Exhibit C: The Illustration from Harper's Weekly entitled "Rice Culture...Near Savannah Georgia", and the two illustrations labeled, "Hoeing" and "Unloading".


1. Explain at least four tasks undertaken by individuals enslaved on a rice plantation.
2. Which of these would you have preferred to have assigned to you as your task? Be sure to explain the reasons for your answer.


(To the teacher: This should lead to a discussion of the task system vs. the gang system, a discussion of which tasks might require more or less skill, and the conditions a slave might encounter like standing knee deep in mud and in snake and alligator infested waters.)


Exhibit D: The illustration from Harper's Weekly entitled, "Planter's Mansion".


1. Look carefully at this illustration and describe what is depicted.
2. Choose a different caption for this illustration and explain why you chose it.

(To the teacher: The planter's mansion is illustrated but the "slave street" is clearly visible. A discussion of the dependence of the rice economy on skilled labor would be appropriate. Observations on the proximity of slave dwellings to the plantation house might lead to further discussion.)
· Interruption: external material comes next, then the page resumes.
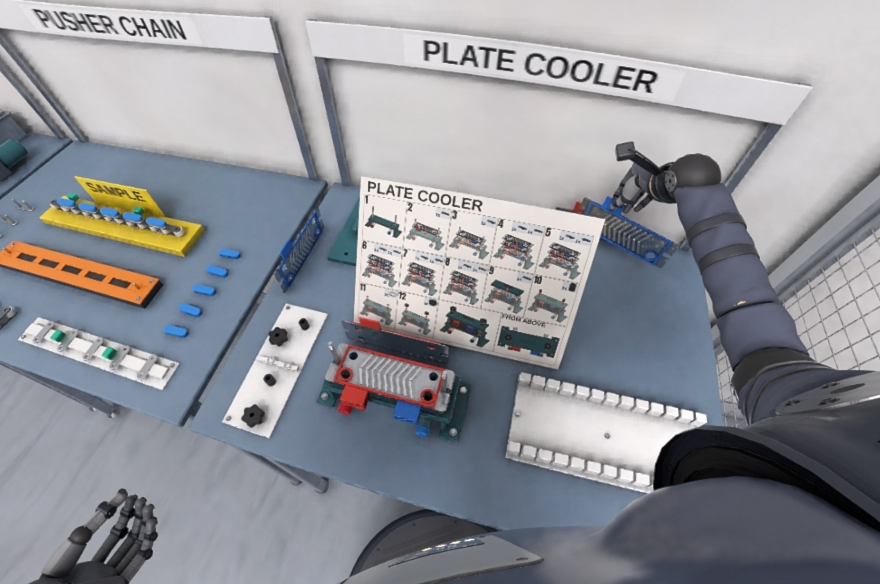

Exhibit E: The Plan of Middleton Place


1. Discuss two influences of geography on this plantation.
2. Although the plantation house burned during the Civil War, place an X where you believe it might have been, based on your knowledge of plantation life.
3. Place a double XX where you believe the "slave street" might have been.


(To the teacher: A discussion of this drawing will provide an opportunity to summarize what students have learned about rice cultivation, slave labor, and plantation life.)


II. For Homework
Reflect on how your perceptions of slavery have changed as a result of this lesson. Refer to at least two documents to explain your ideas.


Bibliography


"African-American History". www.middletonplace.org
"Rice". www.middletonplace.org
Ball, Edward. Slaves In the Family, New York: Ballantine Books, 1998.
http://hitchcock.itc.virginia.edu/SlaveTrade/collection/large
Middleton Place Self Guided Tour. Middleton Place Foundation. Charleston, S.C.
Wood, Peter H. Black Majority: Negroes in Colonial South Carolina, New York: Norton and Co. 1974.